The TLV320AIC3107EVM-K is a complete evaluation kit, which includes a universal serial bus
(USB)-based motherboard and evaluation software for use with a personal computer (PC) running the
Microsoft Windows™ operating system (Win2000 or XP).
The TLV320AIC3107EVM is in the Texas Instruments modular EVM form factor, which allows direct
evaluation of the device performance and operating characteristics, and eases software development and
system prototyping. This EVM is compatible with the 5-6K Interface Evaluation Module (SLAU104 ) and the
HPA-MCUINTERFACE (SLAU106 ) from Texas Instruments and additional third-party boards which
supports the TI Modular EVM format.
The TLV320AIC3107EVM-K is a complete evaluation/demonstration kit, which includes a USB-based
motherboard called the USB-MODEVM Interface board and evaluation software for use with a PC running
the Microsoft Windows operating systems.
The USB connection from the PC provides power, control, and streaming audio data to the EVM for
reduced setup and configuration. The EVM also allows external control signals, audio data, and power for
advanced operation, which allows prototyping and connection to the rest of the evaluation/development
system.
2 EVM Description and Basics
This section provides information on the analog input and output, digital control, power, and general
connection of the TLV320AIC3107EVM.
2.1 TLV320AIC3107EVM-K Block Diagram
The TLV320AIC3107EVM-K consists of two separate circuit boards, the USB-MODEVM and the
TLV320AIC3107EVM. The USB-MODEVM is built around a TAS1020B streaming audio USB controller
with an 8051-based core.
The simple diagram of Figure 1 shows how the TLV320AIC3107EVM is connected to the USB-MODEVM.
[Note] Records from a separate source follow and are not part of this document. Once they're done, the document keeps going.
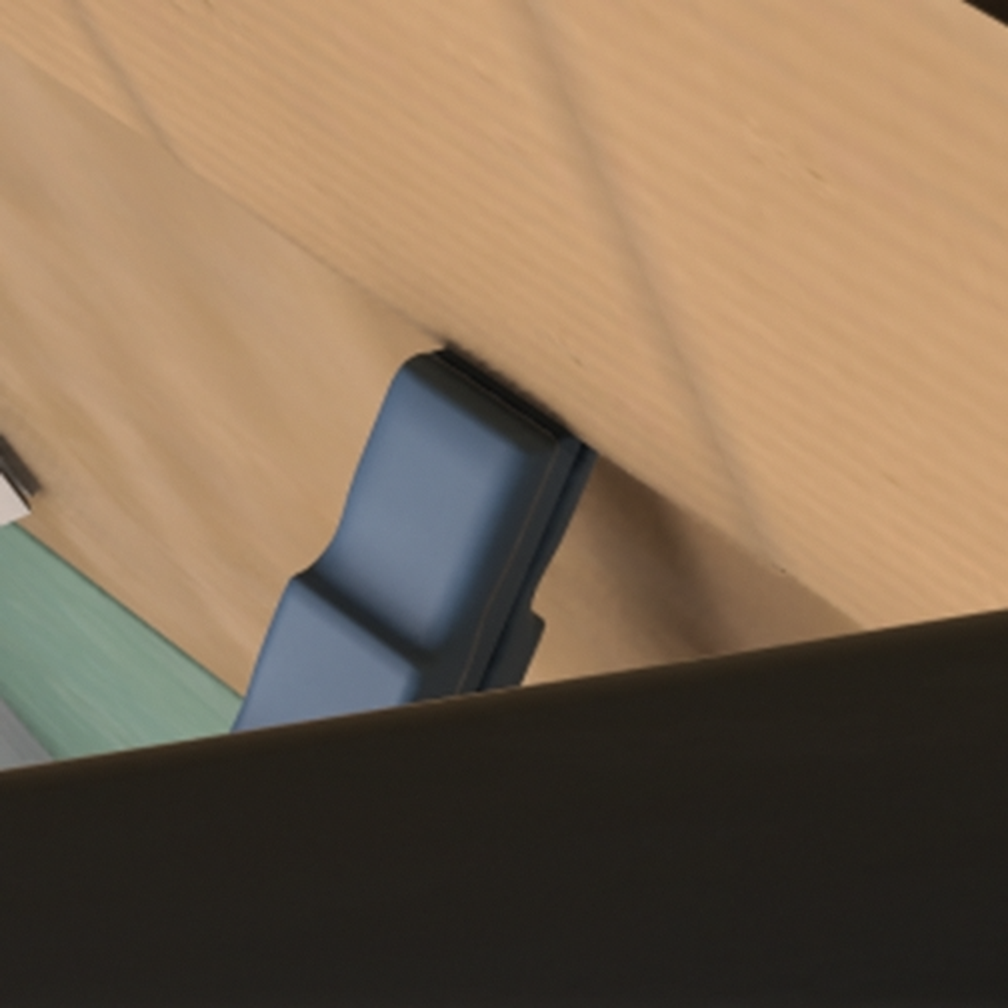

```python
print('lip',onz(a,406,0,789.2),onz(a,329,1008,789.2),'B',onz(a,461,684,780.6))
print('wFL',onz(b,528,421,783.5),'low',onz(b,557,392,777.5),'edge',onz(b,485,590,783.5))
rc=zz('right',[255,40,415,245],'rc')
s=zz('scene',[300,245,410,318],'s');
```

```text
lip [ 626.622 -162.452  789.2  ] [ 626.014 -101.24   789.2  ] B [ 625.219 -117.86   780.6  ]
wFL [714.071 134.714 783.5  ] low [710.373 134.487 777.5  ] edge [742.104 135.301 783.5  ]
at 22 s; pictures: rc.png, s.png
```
The USB-MODEVM Interface board is intended to be used in USB mode, whereas control of the installed
EVM is accomplished using the onboard USB controller device. Provision is made, however, for driving all
the data buses (I2C, I2S, etc.) externally. The source of these signals is controlled by SW2 on the
USB-MODEVM. See Table 1 for details on the switch settings.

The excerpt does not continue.